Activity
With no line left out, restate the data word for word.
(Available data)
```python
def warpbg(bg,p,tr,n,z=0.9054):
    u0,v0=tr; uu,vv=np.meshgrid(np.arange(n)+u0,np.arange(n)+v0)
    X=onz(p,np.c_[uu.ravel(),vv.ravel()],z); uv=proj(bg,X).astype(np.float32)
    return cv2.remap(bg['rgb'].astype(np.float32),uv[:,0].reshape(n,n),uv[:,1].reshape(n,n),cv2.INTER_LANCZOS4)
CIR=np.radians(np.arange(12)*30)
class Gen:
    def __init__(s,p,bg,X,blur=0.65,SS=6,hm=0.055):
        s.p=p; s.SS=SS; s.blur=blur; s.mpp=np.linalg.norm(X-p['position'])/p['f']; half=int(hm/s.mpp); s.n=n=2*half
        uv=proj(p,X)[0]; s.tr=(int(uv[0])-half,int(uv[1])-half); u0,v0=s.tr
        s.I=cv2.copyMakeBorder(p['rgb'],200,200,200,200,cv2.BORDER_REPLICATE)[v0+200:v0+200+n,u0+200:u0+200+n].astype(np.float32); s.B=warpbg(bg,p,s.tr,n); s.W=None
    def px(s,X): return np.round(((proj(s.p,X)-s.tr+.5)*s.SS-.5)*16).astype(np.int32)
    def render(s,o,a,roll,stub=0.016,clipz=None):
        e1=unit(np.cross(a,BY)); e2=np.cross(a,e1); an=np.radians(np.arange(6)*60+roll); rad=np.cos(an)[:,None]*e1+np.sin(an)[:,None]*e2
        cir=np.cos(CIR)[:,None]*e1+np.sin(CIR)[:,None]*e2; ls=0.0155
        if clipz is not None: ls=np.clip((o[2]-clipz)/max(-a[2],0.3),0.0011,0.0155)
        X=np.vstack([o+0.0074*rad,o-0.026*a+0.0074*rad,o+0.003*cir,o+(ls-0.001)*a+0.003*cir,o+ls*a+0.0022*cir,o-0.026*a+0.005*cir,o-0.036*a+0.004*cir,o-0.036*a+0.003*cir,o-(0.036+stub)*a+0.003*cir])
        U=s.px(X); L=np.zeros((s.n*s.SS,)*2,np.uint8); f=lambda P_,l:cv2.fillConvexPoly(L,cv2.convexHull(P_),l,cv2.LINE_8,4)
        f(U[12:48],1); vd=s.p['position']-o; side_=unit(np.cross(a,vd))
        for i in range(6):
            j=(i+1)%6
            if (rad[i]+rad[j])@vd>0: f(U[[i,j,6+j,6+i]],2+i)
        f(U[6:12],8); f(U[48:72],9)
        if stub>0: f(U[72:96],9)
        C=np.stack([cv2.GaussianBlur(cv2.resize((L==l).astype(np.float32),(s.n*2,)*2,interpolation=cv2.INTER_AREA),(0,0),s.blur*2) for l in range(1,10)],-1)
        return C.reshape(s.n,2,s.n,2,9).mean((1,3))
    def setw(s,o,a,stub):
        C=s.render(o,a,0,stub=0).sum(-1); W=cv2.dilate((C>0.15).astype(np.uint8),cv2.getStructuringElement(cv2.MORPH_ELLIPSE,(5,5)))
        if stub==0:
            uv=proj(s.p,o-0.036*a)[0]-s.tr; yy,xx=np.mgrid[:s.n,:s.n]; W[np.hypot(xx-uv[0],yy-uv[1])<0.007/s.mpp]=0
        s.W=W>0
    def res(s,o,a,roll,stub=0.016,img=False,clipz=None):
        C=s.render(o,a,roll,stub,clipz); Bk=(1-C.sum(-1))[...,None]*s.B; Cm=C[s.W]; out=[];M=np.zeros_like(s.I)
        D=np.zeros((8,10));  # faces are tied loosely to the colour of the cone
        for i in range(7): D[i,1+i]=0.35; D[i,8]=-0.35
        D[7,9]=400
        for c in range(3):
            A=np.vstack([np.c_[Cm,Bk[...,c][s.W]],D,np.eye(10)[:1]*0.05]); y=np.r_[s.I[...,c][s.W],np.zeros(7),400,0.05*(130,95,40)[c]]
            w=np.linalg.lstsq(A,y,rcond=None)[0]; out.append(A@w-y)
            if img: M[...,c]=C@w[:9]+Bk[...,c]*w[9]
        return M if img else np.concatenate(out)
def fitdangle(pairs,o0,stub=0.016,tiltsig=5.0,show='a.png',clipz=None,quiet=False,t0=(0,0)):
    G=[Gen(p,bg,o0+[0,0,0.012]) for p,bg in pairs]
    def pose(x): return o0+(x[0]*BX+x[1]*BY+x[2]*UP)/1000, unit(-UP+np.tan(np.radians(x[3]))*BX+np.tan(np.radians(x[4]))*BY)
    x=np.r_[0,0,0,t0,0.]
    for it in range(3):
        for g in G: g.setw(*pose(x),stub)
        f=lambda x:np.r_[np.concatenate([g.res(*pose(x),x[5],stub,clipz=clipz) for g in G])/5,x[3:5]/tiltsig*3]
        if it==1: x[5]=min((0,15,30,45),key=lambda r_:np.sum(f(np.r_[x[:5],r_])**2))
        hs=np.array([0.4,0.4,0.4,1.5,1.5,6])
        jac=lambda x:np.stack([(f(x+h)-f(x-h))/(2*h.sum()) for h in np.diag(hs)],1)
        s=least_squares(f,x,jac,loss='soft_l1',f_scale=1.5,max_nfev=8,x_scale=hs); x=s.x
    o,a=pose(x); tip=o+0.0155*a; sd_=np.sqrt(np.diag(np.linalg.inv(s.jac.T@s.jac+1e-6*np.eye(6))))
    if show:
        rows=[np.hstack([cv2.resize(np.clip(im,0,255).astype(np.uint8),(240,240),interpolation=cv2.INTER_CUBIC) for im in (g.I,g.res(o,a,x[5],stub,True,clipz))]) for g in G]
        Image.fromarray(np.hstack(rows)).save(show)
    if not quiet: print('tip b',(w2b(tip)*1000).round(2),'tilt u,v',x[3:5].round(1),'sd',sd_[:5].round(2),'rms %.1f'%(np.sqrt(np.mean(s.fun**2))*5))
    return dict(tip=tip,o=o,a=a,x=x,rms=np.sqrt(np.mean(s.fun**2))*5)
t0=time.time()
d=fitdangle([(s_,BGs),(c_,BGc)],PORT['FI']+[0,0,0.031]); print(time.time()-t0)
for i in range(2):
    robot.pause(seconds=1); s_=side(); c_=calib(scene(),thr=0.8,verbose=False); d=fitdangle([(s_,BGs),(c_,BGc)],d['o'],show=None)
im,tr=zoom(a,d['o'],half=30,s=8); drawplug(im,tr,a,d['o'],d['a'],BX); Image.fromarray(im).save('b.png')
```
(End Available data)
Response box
```python
def warpbg(bg,p,tr,n,z=0.9054):
    u0,v0=tr; uu,vv=np.meshgrid(np.arange(n)+u0,np.arange(n)+v0)
    X=onz(p,np.c_[uu.ravel(),vv.ravel()],z); uv=proj(bg,X).astype(np.float32)
    return cv2.remap(bg['rgb'].astype(np.float32),uv[:,0].reshape(n,n),uv[:,1].reshape(n,n),cv2.INTER_LANCZOS4)
CIR=np.radians(np.arange(12)*30)
class Gen:
    def __init__(s,p,bg,X,blur=0.65,SS=6,hm=0.055):
        s.p=p; s.SS=SS; s.blur=blur; s.mpp=np.linalg.norm(X-p['position'])/p['f']; half=int(hm/s.mpp); s.n=n=2*half
        uv=proj(p,X)[0]; s.tr=(int(uv[0])-half,int(uv[1])-half); u0,v0=s.tr
        s.I=cv2.copyMakeBorder(p['rgb'],200,200,200,200,cv2.BORDER_REPLICATE)[v0+200:v0+200+n,u0+200:u0+200+n].astype(np.float32); s.B=warpbg(bg,p,s.tr,n); s.W=None
    def px(s,X): return np.round(((proj(s.p,X)-s.tr+.5)*s.SS-.5)*16).astype(np.int32)
    def render(s,o,a,roll,stub=0.016,clipz=None):
        e1=unit(np.cross(a,BY)); e2=np.cross(a,e1); an=np.radians(np.arange(6)*60+roll); rad=np.cos(an)[:,None]*e1+np.sin(an)[:,None]*e2
        cir=np.cos(CIR)[:,None]*e1+np.sin(CIR)[:,None]*e2; ls=0.0155
        if clipz is not None: ls=np.clip((o[2]-clipz)/max(-a[2],0.3),0.0011,0.0155)
        X=np.vstack([o+0.0074*rad,o-0.026*a+0.0074*rad,o+0.003*cir,o+(ls-0.001)*a+0.003*cir,o+ls*a+0.0022*cir,o-0.026*a+0.005*cir,o-0.036*a+0.004*cir,o-0.036*a+0.003*cir,o-(0.036+stub)*a+0.003*cir])
        U=s.px(X); L=np.zeros((s.n*s.SS,)*2,np.uint8); f=lambda P_,l:cv2.fillConvexPoly(L,cv2.convexHull(P_),l,cv2.LINE_8,4)
        f(U[12:48],1); vd=s.p['position']-o; side_=unit(np.cross(a,vd))
        for i in range(6):
            j=(i+1)%6
            if (rad[i]+rad[j])@vd>0: f(U[[i,j,6+j,6+i]],2+i)
        f(U[6:12],8); f(U[48:72],9)
        if stub>0: f(U[72:96],9)
        C=np.stack([cv2.GaussianBlur(cv2.resize((L==l).astype(np.float32),(s.n*2,)*2,interpolation=cv2.INTER_AREA),(0,0),s.blur*2) for l in range(1,10)],-1)
        return C.reshape(s.n,2,s.n,2,9).mean((1,3))
    def setw(s,o,a,stub):
        C=s.render(o,a,0,stub=0).sum(-1); W=cv2.dilate((C>0.15).astype(np.uint8),cv2.getStructuringElement(cv2.MORPH_ELLIPSE,(5,5)))
        if stub==0:
            uv=proj(s.p,o-0.036*a)[0]-s.tr; yy,xx=np.mgrid[:s.n,:s.n]; W[np.hypot(xx-uv[0],yy-uv[1])<0.007/s.mpp]=0
        s.W=W>0
    def res(s,o,a,roll,stub=0.016,img=False,clipz=None):
        C=s.render(o,a,roll,stub,clipz); Bk=(1-C.sum(-1))[...,None]*s.B; Cm=C[s.W]; out=[];M=np.zeros_like(s.I)
        D=np.zeros((8,10));  # faces are tied loosely to the colour of the cone
        for i in range(7): D[i,1+i]=0.35; D[i,8]=-0.35
        D[7,9]=400
        for c in range(3):
            A=np.vstack([np.c_[Cm,Bk[...,c][s.W]],D,np.eye(10)[:1]*0.05]); y=np.r_[s.I[...,c][s.W],np.zeros(7),400,0.05*(130,95,40)[c]]
            w=np.linalg.lstsq(A,y,rcond=None)[0]; out.append(A@w-y)
            if img: M[...,c]=C@w[:9]+Bk[...,c]*w[9]
        return M if img else np.concatenate(out)
def fitdangle(pairs,o0,stub=0.016,tiltsig=5.0,show='a.png',clipz=None,quiet=False,t0=(0,0)):
    G=[Gen(p,bg,o0+[0,0,0.012]) for p,bg in pairs]
    def pose(x): return o0+(x[0]*BX+x[1]*BY+x[2]*UP)/1000, unit(-UP+np.tan(np.radians(x[3]))*BX+np.tan(np.radians(x[4]))*BY)
    x=np.r_[0,0,0,t0,0.]
    for it in range(3):
        for g in G: g.setw(*pose(x),stub)
        f=lambda x:np.r_[np.concatenate([g.res(*pose(x),x[5],stub,clipz=clipz) for g in G])/5,x[3:5]/tiltsig*3]
        if it==1: x[5]=min((0,15,30,45),key=lambda r_:np.sum(f(np.r_[x[:5],r_])**2))
        hs=np.array([0.4,0.4,0.4,1.5,1.5,6])
        jac=lambda x:np.stack([(f(x+h)-f(x-h))/(2*h.sum()) for h in np.diag(hs)],1)
        s=least_squares(f,x,jac,loss='soft_l1',f_scale=1.5,max_nfev=8,x_scale=hs); x=s.x
    o,a=pose(x); tip=o+0.0155*a; sd_=np.sqrt(np.diag(np.linalg.inv(s.jac.T@s.jac+1e-6*np.eye(6))))
    if show:
        rows=[np.hstack([cv2.resize(np.clip(im,0,255).astype(np.uint8),(240,240),interpolation=cv2.INTER_CUBIC) for im in (g.I,g.res(o,a,x[5],stub,True,clipz))]) for g in G]
        Image.fromarray(np.hstack(rows)).save(show)
    if not quiet: print('tip b',(w2b(tip)*1000).round(2),'tilt u,v',x[3:5].round(1),'sd',sd_[:5].round(2),'rms %.1f'%(np.sqrt(np.mean(s.fun**2))*5))
    return dict(tip=tip,o=o,a=a,x=x,rms=np.sqrt(np.mean(s.fun**2))*5)
t0=time.time()
d=fitdangle([(s_,BGs),(c_,BGc)],PORT['FI']+[0,0,0.031]); print(time.time()-t0)
for i in range(2):
    robot.pause(seconds=1); s_=side(); c_=calib(scene(),thr=0.8,verbose=False); d=fitdangle([(s_,BGs),(c_,BGc)],d['o'],show=None)
im,tr=zoom(a,d['o'],half=30,s=8); drawplug(im,tr,a,d['o'],d['a'],BX); Image.fromarray(im).save('b.png')
```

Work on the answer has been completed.